プレーヤーに使われているクロックの精度は良いほうが音が良くなるとのことなので、プラクトサウンドシステムから、高精度水晶発振器を購入し、交換を試みた。

部品

  • 高精度水晶発信器
  • ユニバーサル基板
  • 水晶発信器用の電源
  • コンデンサ
  • 可変抵抗

Pioneer DV-696AV には、下の図のような27MHzの水晶振動子が使われている。DVDプレーヤーは3Vの水晶振動子が使われていることが多いと書いてあったので、3Vで27MHzのものを注文した。
その他に、水晶発信器を乗せるためのユニバーサル基板、水晶発信器を乗せるためのICソケット、水晶発信器用の電源キット、デカップリング用コンデンサ、可変抵抗を用意した。
696clockorg

改造

水晶発信器用の電源は、DVDプレーヤーの電源が切れている時でも供給されていなければいけない(電源ボタンが押されたら、3V、5V(ロジック用)、6V(DVDメカ用)、12V(OPAMP用)の電源が供給され、動き出す)。
そのために、電源用の14ピンコネクタの3番目に12Vが来ている(電源が切れているときも供給されている)ので、この12Vを定電圧回路を通して水晶発信器に供給することにした。
水晶発信器用の電源は下図のようなLM317互換の定電圧電源キットが最寄の梅澤無線電気で販売されているので使用した。

696clockp1

ユニバーサル基板上にICソケットを取り付けてこの上に水晶発信器を取り付ける。さらにユニバーサル基板の裏に、水晶発信器用の電源、GND、クロック出力用に配線し、定電圧電源と接続する。

696clock

696clock2

定電圧電源キットに使われているコンデンサは、手持ちのニチコンFineGold、Sanyoの1000uFコンデンサ、1uFの積層フィルムコンデンサと交換している。
水晶発信器の電源部分は、写真のように銅箔テープを使用してなるべく太くなるように配線し電源のデカップリング部分は以下のようにした。

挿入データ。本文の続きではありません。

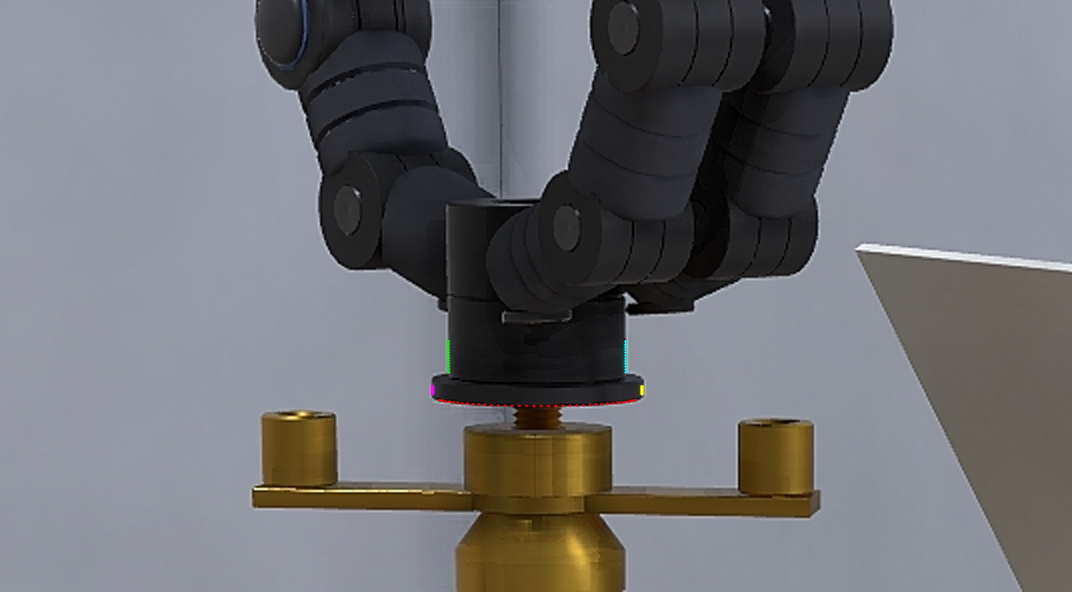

1.水晶発信器の電源ピンとGNDピンの間に10uFの積層フィルムコンデンサを接続
2.水晶発信器を乗せているICソケットの水晶発信器側にも10uFの積層フィルムコンデンサを付ける(写真には写っていないが)
3.水晶発信器を乗せているICソケットに100uFのOSコンを付ける
2,3はICソケットの該当ピン部分に電源とGNDが来るようにして容易にコンデンサをつけることが出来るようにした。
容量は手持ちの部品を流用したので適当だがこれで良い気がする。あとは、水晶発信器のクロック出力端子へ直列に可変抵抗を入れて、クロック信号のオーバーシュートを防ぐ。
後は、DVDプレーヤーに元から付いていた水晶振動子を取り外し、クロック用回路についている余分なチップコンデンサを取り外す。水晶振動子を取り外した後にあいている穴のうち、左の穴がMT1389EXEのクロックイン端子とつながっているので接続する。
後は電源を入れるだけとなるが、電圧可変の定電圧キットを使用しているので、定電圧キットから3Vが出力されるように調整をする。そしてスイッチオン。

正面パネルにLoadingと出てディスクが普通に回りだしたので改造は成功のようだ。

効果

当初はOPAMPとコンデンサの交換の時にした改造と比べて音のきれいさがなくなって、あまりぱっとしない音になったみたいに感じた。
原因は水晶発信器周りの電源がまずかったようで、水晶発信器の電源周りを銅箔テープで強化したり、積層フィルムコンデンサを追加(最初はつけていなかった)して、最終的にこのページに乗せたような改造にしたところとても良くなった。

音の綺麗さが増し、ホールで音楽を聴いているときのように響く感じが元のプレーヤーより強くなり、音に奥行きが出てきたように感じる。今回の改造直後にDVDプレーヤーで使われている電源の一部を外付けとして電源の強化をしたのでさらに良くなったと思う(改造3としてページ追加予定)。